- Map of Tennessee House districts with the 58th District shaded in red
- Representative:
|  | Harold M. Love Jr. D–Nashville |
- Demographics: 31.9% White 52.3% Black 8.9% Hispanic 1.7% Asian 0.8% Other 4.3% Multiracial
- Population (2024): 75,873

= Tennessee House of Representatives 58th district =

Legislative district in tennessee

The Tennessee House of Representatives 58th district is one of 99 legislative districts in the Tennessee House of Representatives. The district represents areas of central and northern Nashville, including Tennessee State University and Fisk University. It has been represented by Democrat Harold M. Love Jr. since 2013.

== Demographics ==
The Tennessee Comptroller estimates the population as of 2024 at 75,873. The district's average household income is lower than state averages.
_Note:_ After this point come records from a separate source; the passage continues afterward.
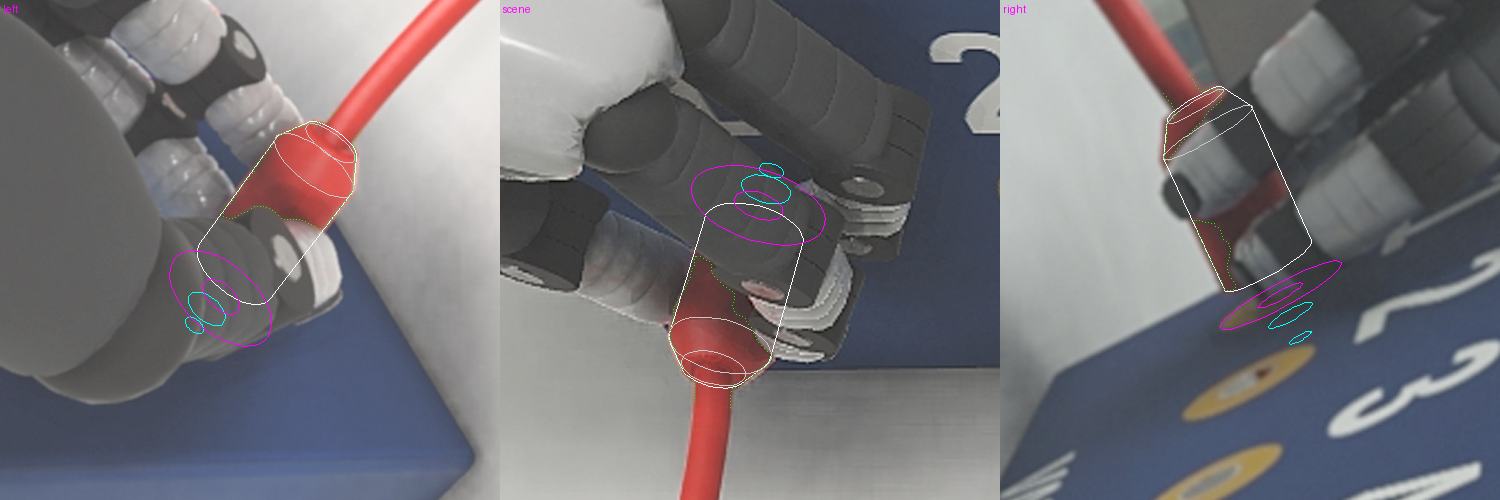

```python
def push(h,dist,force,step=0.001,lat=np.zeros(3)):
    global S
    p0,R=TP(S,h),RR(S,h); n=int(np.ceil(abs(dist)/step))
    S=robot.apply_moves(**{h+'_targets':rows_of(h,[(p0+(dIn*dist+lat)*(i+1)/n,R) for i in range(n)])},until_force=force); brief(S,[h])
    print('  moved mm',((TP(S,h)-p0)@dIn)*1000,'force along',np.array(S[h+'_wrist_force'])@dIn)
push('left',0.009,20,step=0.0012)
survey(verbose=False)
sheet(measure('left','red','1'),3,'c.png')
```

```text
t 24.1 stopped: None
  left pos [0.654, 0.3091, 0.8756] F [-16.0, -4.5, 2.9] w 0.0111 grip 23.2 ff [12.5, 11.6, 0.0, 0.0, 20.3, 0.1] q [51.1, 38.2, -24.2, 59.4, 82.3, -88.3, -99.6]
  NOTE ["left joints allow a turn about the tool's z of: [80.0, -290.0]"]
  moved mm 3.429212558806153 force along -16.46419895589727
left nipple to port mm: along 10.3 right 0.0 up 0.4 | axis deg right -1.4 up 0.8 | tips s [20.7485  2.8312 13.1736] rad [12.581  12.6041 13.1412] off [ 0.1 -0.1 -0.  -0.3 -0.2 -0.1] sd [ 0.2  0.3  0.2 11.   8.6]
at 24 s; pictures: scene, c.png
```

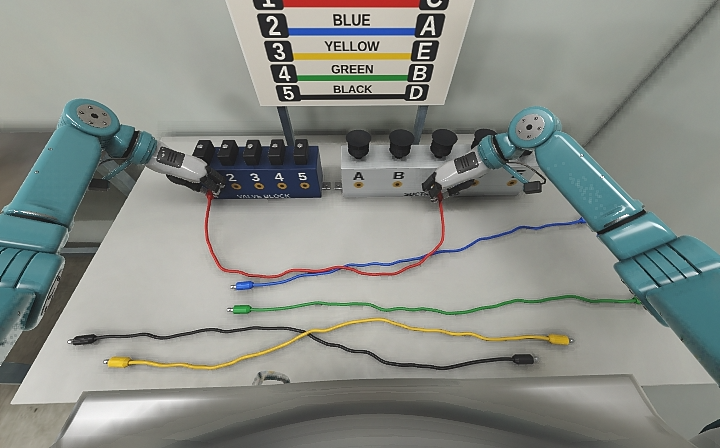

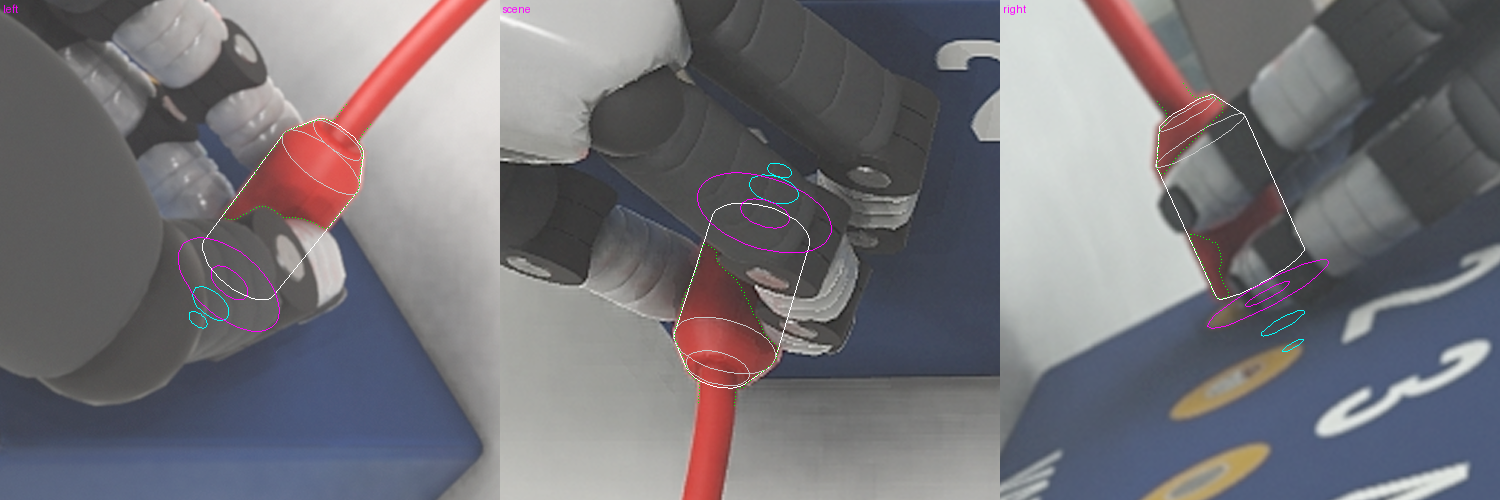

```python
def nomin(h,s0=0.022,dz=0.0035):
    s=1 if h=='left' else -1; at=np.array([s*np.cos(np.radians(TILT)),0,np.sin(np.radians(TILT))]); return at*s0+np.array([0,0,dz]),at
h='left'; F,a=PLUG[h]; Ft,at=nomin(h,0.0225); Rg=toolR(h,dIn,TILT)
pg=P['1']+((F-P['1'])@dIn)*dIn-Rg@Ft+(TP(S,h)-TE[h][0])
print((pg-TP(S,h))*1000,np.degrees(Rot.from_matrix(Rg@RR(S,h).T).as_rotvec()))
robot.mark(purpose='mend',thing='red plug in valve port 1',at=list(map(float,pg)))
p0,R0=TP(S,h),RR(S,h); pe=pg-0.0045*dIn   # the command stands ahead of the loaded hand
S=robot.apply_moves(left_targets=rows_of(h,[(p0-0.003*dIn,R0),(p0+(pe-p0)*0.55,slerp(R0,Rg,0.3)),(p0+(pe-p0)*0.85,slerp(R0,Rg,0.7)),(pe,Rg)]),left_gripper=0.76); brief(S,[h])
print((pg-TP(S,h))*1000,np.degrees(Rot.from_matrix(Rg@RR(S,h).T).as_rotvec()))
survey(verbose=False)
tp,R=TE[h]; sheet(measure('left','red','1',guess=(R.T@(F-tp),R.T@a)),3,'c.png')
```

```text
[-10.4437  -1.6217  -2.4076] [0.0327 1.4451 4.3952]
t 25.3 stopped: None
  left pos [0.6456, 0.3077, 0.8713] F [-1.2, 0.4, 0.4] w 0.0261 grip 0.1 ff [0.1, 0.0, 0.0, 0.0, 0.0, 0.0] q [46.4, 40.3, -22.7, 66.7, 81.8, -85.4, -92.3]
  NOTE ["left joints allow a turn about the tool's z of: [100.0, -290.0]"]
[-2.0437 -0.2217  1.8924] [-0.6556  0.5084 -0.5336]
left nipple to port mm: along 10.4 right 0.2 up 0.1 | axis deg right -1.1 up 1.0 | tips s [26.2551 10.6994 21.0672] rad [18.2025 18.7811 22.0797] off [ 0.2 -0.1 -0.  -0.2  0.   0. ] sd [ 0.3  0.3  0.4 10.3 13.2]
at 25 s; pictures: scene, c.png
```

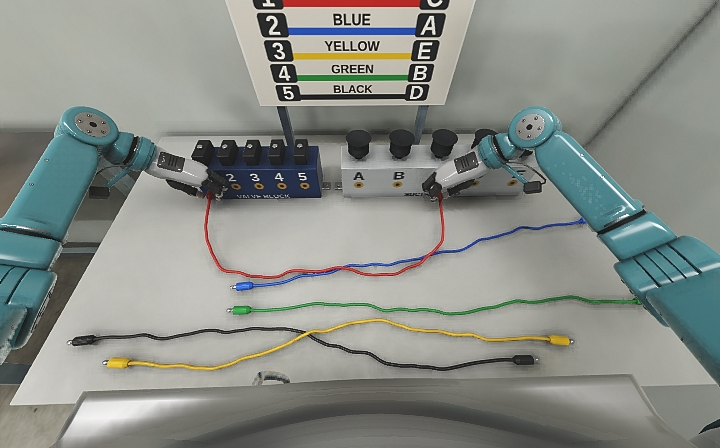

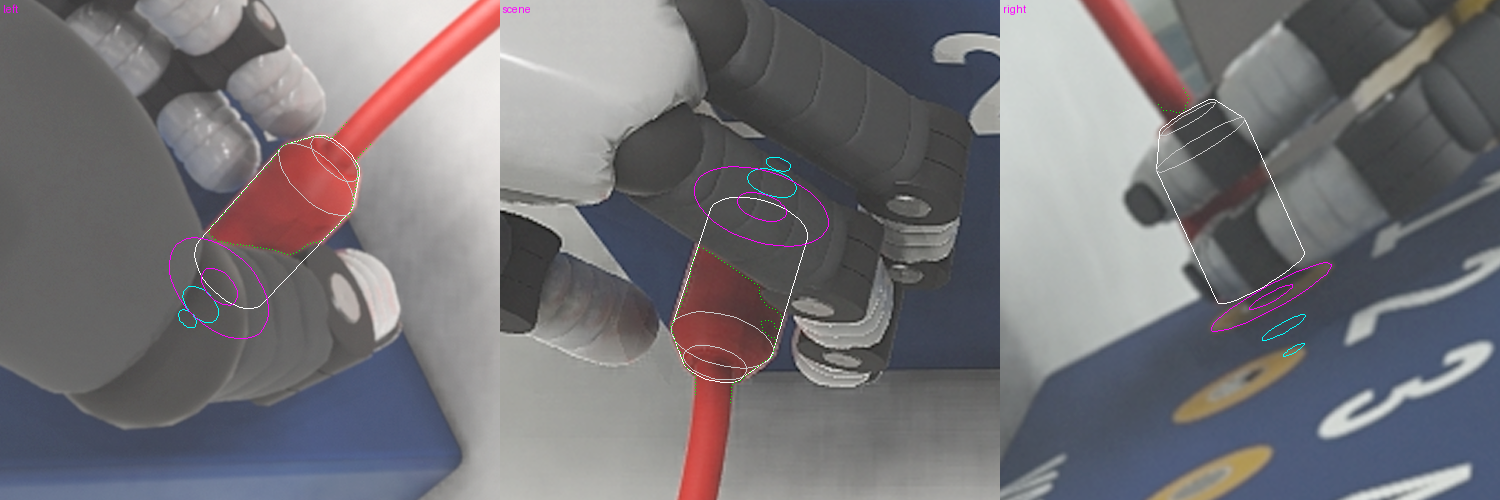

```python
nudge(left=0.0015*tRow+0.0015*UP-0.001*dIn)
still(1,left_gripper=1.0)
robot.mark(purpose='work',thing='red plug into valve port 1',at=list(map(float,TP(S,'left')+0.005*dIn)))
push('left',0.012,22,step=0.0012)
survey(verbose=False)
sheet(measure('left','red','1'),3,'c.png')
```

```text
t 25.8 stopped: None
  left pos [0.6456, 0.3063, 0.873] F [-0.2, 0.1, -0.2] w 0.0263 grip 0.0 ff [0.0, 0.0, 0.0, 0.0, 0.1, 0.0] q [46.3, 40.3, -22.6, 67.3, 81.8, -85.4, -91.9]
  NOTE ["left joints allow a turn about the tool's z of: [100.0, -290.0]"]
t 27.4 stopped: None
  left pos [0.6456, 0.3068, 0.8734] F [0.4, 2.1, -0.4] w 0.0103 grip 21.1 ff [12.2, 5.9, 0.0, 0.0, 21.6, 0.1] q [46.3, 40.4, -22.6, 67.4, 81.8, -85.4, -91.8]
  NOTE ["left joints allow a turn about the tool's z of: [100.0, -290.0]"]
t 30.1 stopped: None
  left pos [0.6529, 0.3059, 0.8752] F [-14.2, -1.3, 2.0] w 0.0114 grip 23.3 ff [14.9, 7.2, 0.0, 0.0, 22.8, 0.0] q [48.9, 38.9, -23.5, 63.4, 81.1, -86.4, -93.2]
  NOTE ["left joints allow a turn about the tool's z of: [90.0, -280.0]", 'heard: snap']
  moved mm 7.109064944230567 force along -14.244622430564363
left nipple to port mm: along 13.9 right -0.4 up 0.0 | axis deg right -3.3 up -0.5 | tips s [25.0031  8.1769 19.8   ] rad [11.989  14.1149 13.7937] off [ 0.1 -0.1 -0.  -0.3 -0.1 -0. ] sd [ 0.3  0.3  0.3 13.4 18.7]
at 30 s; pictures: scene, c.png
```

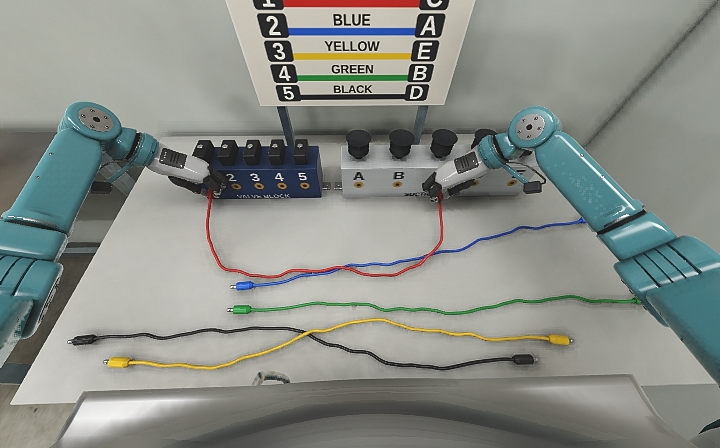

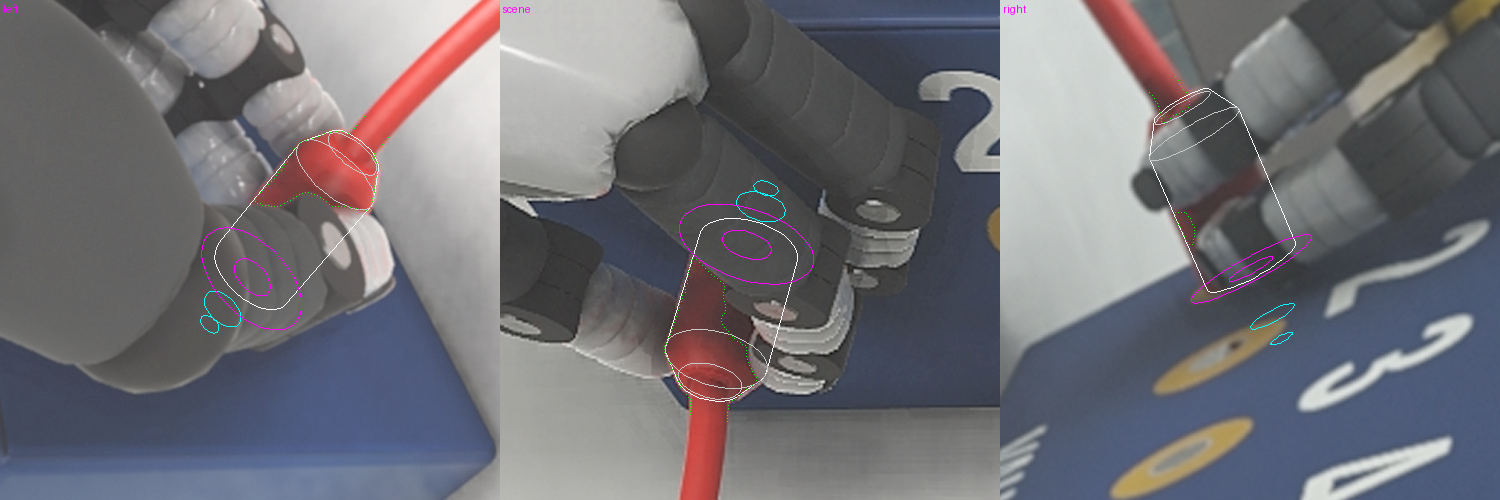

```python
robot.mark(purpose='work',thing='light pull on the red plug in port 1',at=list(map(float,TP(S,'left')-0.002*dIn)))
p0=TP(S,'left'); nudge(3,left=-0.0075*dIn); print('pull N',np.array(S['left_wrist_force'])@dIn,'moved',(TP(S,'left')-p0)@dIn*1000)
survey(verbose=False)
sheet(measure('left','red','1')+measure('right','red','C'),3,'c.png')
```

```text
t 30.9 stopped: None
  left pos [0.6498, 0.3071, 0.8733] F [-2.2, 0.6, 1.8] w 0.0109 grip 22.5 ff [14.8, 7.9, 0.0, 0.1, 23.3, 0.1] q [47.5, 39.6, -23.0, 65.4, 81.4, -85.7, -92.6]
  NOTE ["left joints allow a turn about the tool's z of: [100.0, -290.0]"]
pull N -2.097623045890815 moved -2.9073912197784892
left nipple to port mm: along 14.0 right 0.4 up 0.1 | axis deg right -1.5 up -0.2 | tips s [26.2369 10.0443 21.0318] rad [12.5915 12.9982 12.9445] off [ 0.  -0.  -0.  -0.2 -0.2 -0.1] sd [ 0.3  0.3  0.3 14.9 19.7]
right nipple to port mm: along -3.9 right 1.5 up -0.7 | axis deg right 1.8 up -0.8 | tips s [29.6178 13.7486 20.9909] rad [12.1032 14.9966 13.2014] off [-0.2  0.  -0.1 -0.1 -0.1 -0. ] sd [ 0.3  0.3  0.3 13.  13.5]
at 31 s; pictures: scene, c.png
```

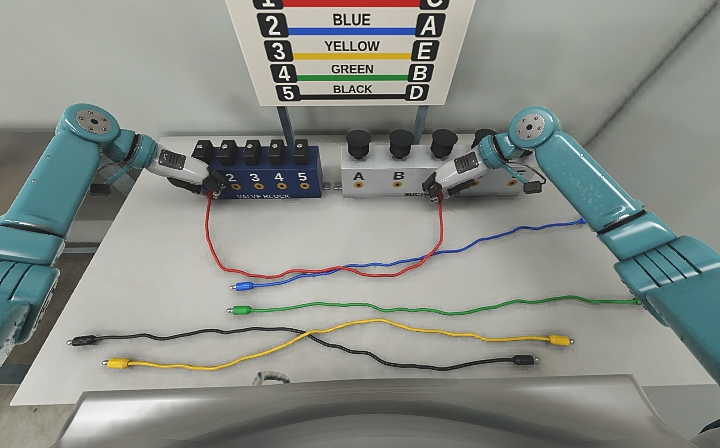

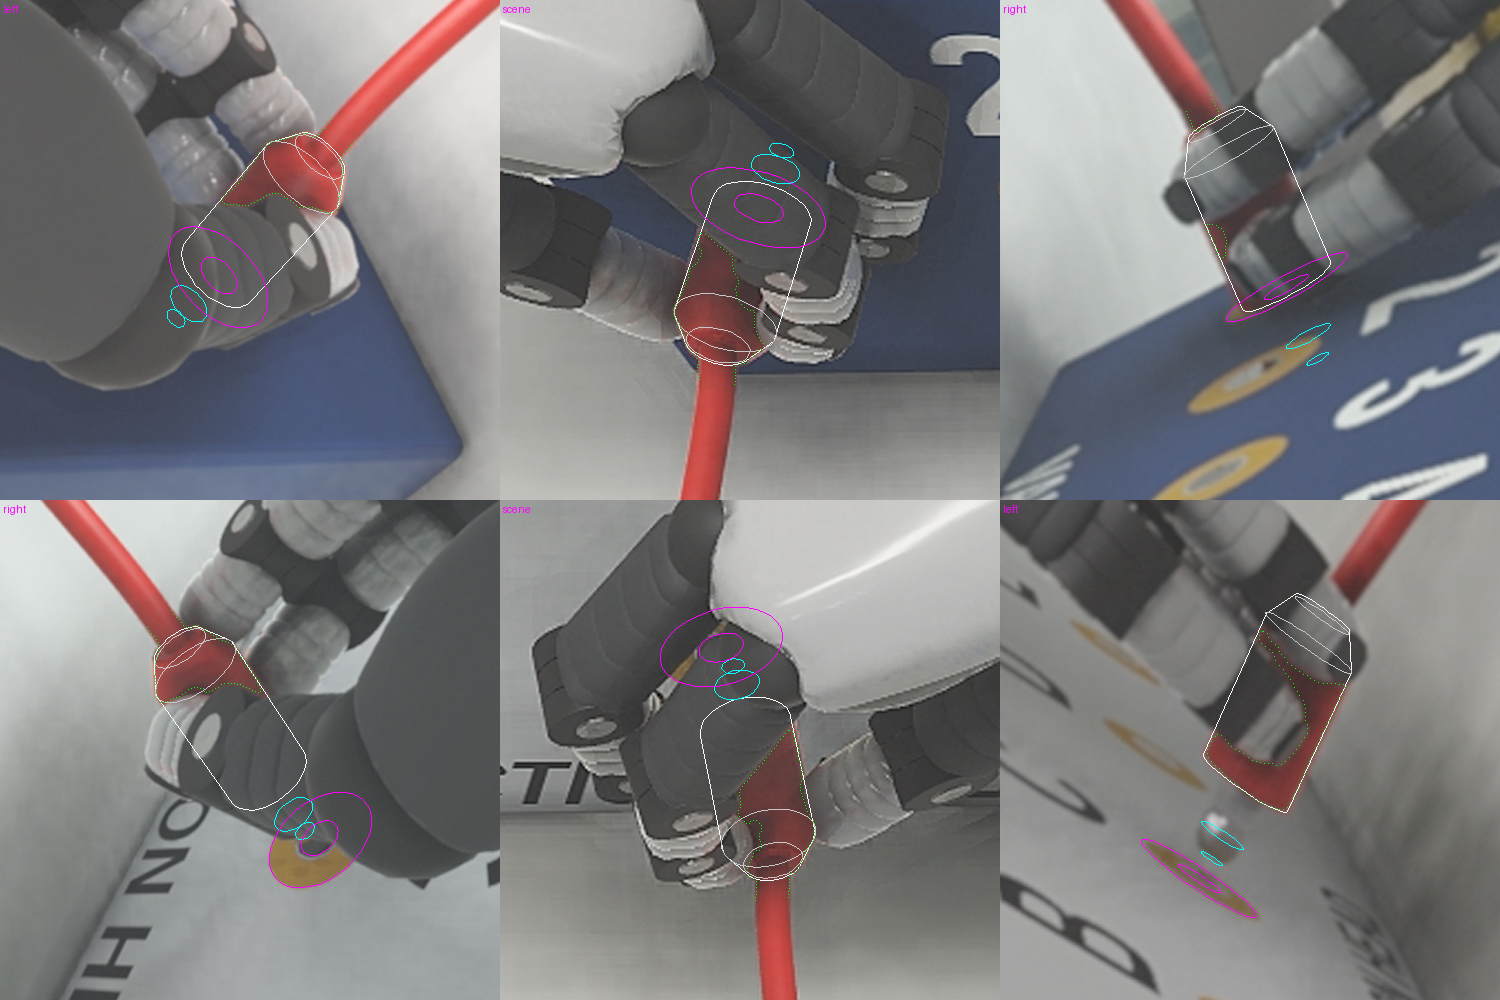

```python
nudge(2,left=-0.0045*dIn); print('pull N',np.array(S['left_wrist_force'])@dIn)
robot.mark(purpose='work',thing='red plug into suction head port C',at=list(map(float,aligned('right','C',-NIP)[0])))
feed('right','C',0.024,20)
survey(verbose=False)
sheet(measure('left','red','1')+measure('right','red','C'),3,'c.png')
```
The poverty rate is notably high, at 26.9%, nearly double that of the Tennessee average of 13.8%.
- 52.3% of the district is African American
- 31.9% of the district is White
- 8.9% of the district is Hispanic
- 1.7% of the district is Asian
- 0.8% of the district is some other race
- 4.3% of the district is Two or more races

Detailed demographic information is also available through Census Reporter.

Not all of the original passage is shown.